Opinion
NOT TO BE PUBLISHED
Marin County Super. Ct. No. SC157316
McGuiness, P.J.
Roger Pierre Estournes (appellant) appeals from a judgment entered after he pled guilty to possession of methamphetamine (Health & Saf. Code, § 11377, subd. (a)) and commercial burglary (Pen. Code, § 459). He contends the trial court erred in refusing to strike a prior strike on its own motion under People v. Superior Court (Romero) (1996) 13 Cal.4th 497. We reject the contention and affirm the judgment.
Factual and Procedural Background
A first amended complaint filed February 27, 2008, charged appellant with: (1) identity theft (Pen. Code, § 530.5, count 1); (2) receiving stolen property (Pen. Code, § 496, subd. (a), count 2); (3) possession of a controlled substance (heroin) (Health & Saf. Code, § 11350, subd. (a), count 3); (4) possession of a controlled substance (methamphetamine) (Health & Saf. Code, § 11377, subd. (a), count 4); (5) forgery of a driver’s license (Pen. Code, § 470a, count 5); (6) unauthorized possession of a hypodermic needle or syringe (Bus. & Prof.
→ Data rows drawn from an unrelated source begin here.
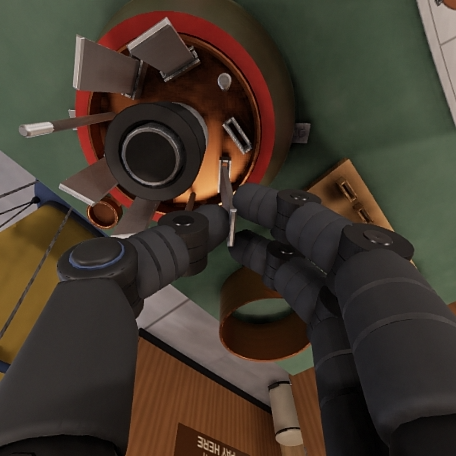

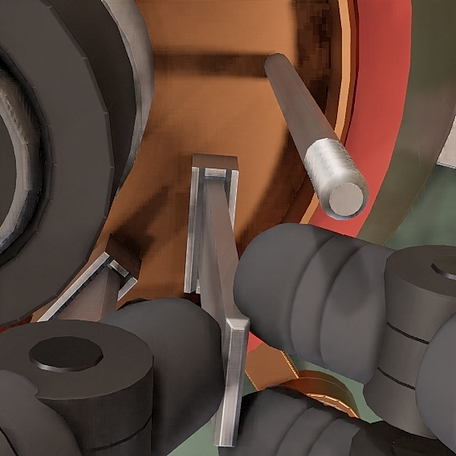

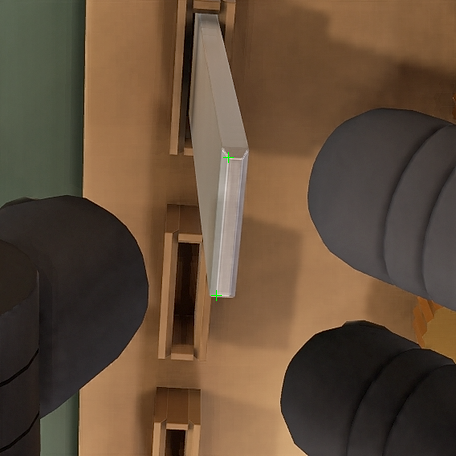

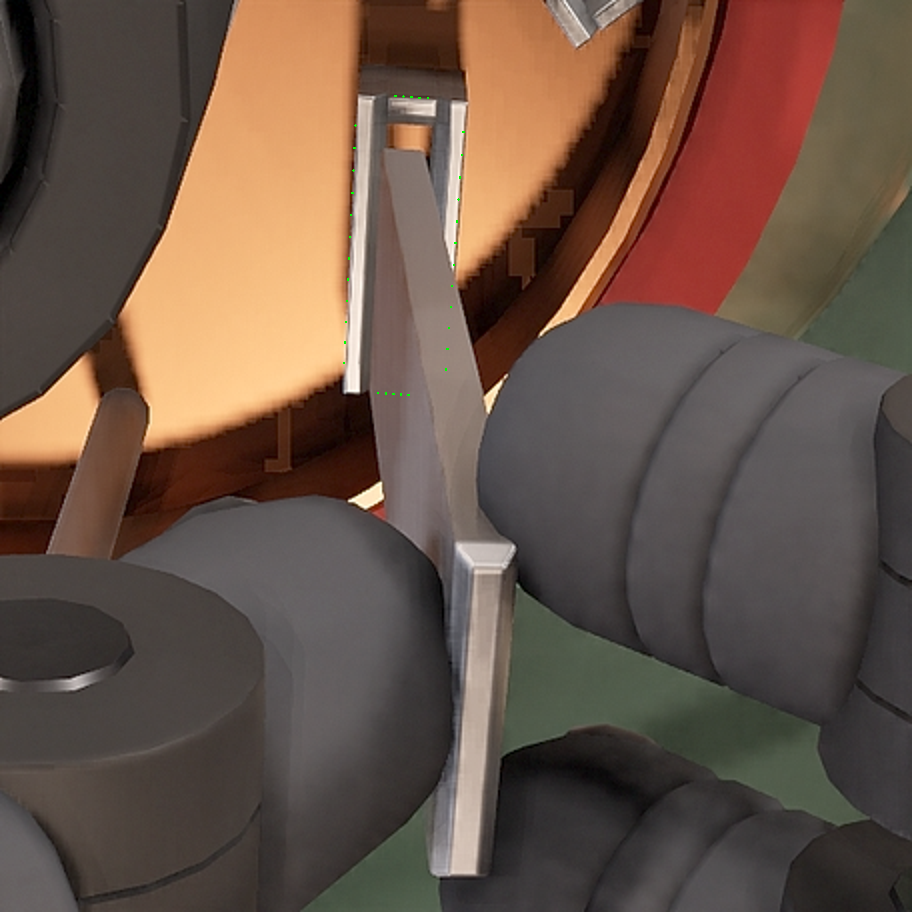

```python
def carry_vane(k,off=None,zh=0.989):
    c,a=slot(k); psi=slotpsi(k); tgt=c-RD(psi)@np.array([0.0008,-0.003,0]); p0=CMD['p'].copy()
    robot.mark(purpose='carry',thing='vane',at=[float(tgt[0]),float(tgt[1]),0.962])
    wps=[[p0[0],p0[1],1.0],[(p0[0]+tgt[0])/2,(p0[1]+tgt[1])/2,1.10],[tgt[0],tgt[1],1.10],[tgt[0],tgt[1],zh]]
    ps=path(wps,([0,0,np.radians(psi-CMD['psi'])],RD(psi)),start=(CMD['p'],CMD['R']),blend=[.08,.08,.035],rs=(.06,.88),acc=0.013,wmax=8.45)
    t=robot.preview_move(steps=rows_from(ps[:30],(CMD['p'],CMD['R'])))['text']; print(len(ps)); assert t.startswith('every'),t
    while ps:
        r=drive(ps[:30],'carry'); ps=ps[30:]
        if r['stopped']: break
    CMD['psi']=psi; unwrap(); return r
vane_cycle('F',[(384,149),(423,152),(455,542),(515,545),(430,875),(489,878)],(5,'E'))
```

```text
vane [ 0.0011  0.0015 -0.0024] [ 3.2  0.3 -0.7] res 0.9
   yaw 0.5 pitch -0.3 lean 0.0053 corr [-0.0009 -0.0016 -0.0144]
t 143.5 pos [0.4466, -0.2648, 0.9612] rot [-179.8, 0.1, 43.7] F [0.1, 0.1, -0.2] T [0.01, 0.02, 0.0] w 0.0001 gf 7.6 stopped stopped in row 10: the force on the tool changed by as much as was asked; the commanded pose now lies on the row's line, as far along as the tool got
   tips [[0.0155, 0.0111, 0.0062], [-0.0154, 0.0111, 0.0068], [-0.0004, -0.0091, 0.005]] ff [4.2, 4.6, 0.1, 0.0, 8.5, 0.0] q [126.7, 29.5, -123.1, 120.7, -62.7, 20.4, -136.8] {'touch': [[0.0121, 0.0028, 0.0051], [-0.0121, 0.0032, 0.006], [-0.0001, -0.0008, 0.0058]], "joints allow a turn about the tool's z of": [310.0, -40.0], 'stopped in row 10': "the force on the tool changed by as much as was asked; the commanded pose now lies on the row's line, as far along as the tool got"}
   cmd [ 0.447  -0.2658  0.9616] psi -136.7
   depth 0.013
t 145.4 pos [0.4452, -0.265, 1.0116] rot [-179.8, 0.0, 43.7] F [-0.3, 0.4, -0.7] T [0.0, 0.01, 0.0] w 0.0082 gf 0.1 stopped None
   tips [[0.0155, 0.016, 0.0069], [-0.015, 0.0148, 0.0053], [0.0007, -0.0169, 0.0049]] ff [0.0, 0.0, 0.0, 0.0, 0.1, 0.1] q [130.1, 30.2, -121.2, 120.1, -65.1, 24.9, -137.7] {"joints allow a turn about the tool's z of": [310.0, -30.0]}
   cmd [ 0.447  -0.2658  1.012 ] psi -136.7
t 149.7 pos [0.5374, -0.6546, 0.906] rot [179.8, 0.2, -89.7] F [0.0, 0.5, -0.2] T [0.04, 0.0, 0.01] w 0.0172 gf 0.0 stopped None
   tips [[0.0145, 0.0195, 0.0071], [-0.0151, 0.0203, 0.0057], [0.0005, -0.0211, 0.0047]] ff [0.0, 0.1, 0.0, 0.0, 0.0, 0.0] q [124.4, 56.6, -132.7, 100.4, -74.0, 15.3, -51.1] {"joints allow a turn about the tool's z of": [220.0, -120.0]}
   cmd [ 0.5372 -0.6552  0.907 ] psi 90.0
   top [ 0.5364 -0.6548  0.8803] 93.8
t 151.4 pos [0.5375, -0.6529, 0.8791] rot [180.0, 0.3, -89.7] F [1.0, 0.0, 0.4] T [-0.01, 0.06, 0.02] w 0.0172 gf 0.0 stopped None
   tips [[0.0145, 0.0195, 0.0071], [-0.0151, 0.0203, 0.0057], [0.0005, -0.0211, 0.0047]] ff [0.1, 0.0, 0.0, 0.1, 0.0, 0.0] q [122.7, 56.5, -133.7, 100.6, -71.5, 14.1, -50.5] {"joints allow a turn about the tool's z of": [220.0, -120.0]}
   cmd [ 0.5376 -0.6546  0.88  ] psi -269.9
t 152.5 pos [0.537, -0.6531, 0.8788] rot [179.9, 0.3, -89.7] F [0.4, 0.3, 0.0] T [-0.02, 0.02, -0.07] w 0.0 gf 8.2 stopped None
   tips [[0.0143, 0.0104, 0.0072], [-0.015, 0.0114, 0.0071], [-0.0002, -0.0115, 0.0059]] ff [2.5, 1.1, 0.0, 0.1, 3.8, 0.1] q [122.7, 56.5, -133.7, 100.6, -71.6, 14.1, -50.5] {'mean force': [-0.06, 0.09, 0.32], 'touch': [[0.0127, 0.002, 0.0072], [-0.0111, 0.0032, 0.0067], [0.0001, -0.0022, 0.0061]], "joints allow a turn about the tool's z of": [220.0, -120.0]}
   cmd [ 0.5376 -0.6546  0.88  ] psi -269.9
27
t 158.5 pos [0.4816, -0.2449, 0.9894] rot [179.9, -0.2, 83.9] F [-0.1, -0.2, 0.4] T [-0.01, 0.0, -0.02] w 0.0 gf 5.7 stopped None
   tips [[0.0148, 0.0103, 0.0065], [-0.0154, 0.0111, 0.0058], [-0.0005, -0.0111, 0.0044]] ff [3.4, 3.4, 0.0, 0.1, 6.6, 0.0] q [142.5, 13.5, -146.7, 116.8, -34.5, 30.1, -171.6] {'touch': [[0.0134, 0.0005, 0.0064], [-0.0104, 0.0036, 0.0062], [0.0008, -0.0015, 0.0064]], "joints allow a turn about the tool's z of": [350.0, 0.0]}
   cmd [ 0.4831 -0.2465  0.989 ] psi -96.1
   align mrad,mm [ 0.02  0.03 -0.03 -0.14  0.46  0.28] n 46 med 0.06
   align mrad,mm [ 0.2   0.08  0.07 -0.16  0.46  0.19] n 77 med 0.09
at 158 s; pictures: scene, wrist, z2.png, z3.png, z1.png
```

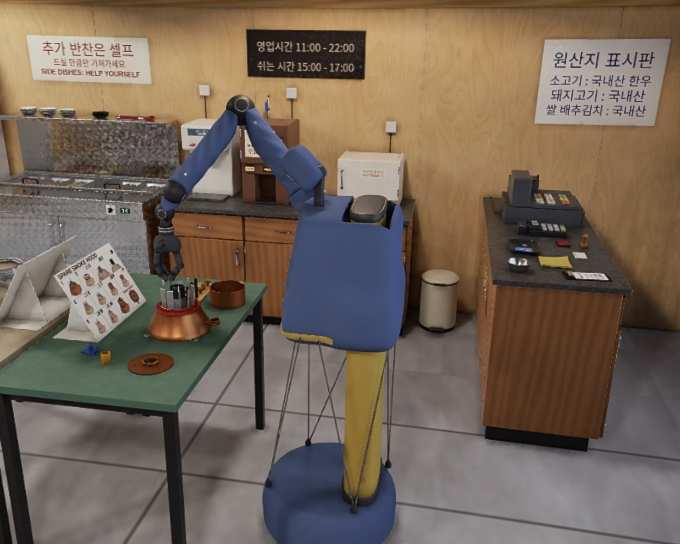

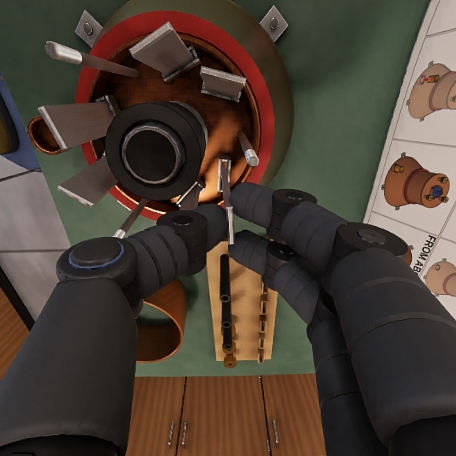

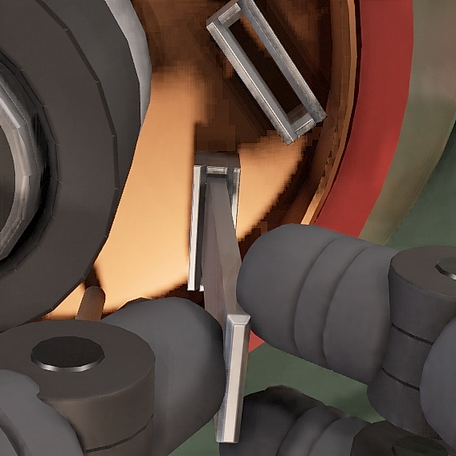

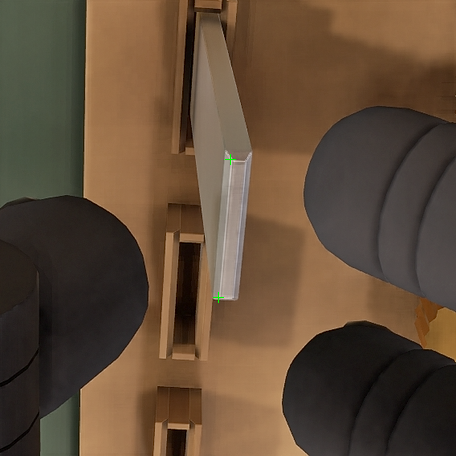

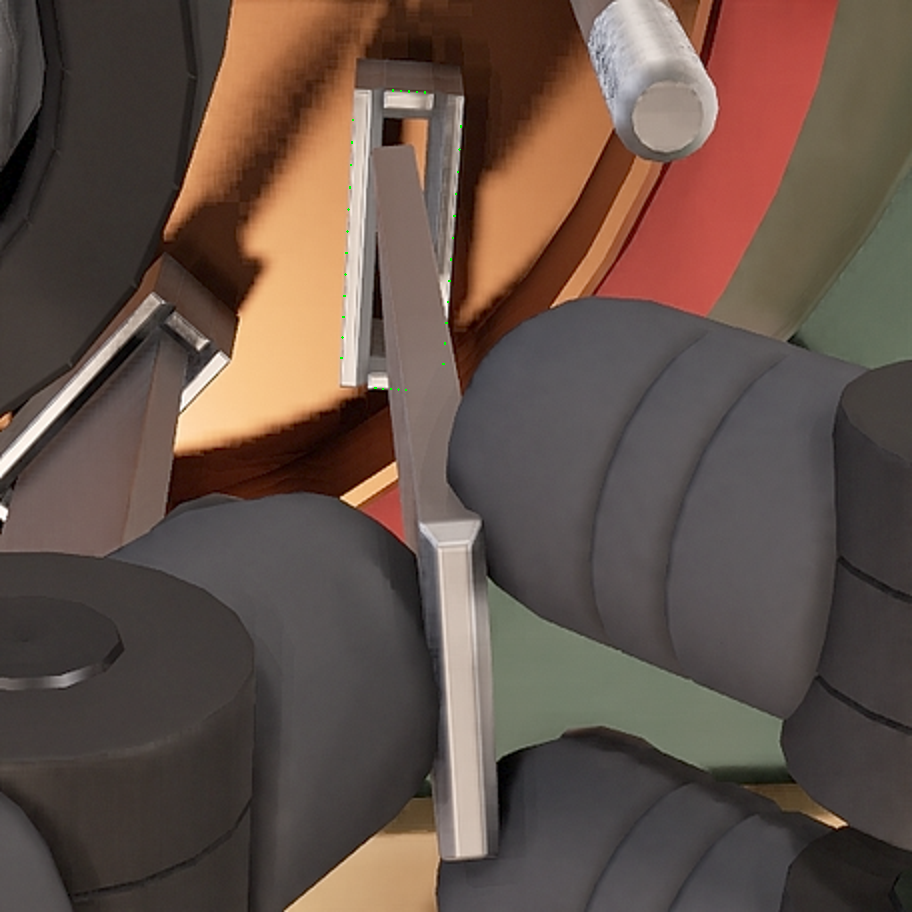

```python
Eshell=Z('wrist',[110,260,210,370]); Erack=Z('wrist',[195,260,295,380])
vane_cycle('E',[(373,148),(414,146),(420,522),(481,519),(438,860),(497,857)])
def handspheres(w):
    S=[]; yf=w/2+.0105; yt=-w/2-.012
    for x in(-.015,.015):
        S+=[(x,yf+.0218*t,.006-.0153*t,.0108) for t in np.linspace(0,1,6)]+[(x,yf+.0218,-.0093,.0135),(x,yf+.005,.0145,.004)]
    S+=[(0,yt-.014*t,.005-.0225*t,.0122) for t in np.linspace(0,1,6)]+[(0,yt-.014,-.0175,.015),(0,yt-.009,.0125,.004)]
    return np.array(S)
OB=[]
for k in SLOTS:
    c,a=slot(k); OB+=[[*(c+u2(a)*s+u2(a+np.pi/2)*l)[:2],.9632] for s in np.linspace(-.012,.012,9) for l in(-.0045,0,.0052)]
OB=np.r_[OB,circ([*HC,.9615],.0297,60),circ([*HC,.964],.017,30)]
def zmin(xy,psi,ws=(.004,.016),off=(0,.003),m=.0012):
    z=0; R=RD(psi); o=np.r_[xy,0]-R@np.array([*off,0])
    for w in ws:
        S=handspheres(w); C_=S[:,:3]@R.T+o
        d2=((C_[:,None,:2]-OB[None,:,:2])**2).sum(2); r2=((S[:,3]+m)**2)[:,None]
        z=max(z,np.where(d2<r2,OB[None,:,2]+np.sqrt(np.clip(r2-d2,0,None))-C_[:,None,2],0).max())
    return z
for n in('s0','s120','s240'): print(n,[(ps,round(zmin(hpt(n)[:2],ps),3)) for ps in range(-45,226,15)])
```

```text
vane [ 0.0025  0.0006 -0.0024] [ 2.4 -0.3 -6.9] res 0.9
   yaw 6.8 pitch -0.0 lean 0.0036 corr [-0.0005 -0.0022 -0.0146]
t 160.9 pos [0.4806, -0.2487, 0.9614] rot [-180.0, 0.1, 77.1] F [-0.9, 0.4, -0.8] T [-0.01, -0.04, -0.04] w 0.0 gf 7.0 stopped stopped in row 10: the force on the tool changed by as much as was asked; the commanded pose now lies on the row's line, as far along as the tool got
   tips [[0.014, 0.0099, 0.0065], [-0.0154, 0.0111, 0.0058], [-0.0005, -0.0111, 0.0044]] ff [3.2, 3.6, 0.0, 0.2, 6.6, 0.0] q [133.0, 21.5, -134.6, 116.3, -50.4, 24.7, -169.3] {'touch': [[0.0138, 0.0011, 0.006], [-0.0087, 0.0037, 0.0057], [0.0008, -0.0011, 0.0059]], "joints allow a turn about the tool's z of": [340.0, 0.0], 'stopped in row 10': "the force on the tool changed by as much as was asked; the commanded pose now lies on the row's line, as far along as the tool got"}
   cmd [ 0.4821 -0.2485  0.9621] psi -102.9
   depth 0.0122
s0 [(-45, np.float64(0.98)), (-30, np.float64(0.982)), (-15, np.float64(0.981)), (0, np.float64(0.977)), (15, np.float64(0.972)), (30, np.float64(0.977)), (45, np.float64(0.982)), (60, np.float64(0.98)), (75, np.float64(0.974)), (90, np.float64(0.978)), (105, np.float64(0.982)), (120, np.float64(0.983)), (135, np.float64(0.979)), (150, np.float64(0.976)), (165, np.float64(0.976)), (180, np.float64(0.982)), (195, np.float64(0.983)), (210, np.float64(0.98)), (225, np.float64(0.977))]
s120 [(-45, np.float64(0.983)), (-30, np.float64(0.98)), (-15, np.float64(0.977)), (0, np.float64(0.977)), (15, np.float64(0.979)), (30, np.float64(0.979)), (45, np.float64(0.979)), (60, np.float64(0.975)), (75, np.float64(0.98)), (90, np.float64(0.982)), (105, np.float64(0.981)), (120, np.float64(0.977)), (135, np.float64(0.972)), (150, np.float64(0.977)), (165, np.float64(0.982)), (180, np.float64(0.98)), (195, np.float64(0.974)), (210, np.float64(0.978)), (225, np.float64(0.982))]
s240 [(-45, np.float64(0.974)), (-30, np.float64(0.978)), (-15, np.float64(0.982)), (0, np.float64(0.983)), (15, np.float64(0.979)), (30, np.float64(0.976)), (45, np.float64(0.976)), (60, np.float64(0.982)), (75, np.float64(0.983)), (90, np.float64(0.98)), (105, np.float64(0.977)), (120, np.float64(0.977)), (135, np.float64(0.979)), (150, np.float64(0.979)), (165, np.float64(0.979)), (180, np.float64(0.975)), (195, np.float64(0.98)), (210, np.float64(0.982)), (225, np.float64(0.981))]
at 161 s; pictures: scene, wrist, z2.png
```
Code, § 4140, count 6); (7) possession of an illegal smoking device (Health & Saf. Code, § 11364, count 7); (8) possession of burglary tools (Pen. Code, § 466, count 8); and (9) commercial burglary (Pen. Code, § 459, count 9). The complaint also alleged appellant was ineligible for probation (Pen. Code, § 1203, subd. (e)(4)) and, as to counts 1 through 5, that appellant had nine prior felony convictions and an additional serious or violent felony conviction in 1988 (Pen. Code, § 667, subds. (b)-(i)).
The charges were based on an incident in which police officers found appellant and his co-defendant, Jennifer Rose Jeffries, sleeping inside a vehicle. The officers saw heroin and methamphetamine in plain view and ordered appellant and Jeffries to exit the vehicle. There were .2 grams of heroin and 1.9 grams of methamphetamine. The officers also found inside the vehicle .9 grams of heroin, hypodermic needles, a prescription pill bottle, copper brillo, alcohol pads, rubber tourniquets, cotton filtering material, an electronic scale, a metal window punch tool, and a wallet containing a driver’s license, student ID and a checkbook belonging to the victim. Another wallet contained an identification card with appellant’s picture glued on top of another picture. There was also a bag containing numerous keys with labels that listed addresses or apartment numbers that appeared to be from residences in San Francisco. Another driver’s license belonging to another individual was inside appellant’s wallet. An officer searched appellant and found a small glass container with methamphetamine residue.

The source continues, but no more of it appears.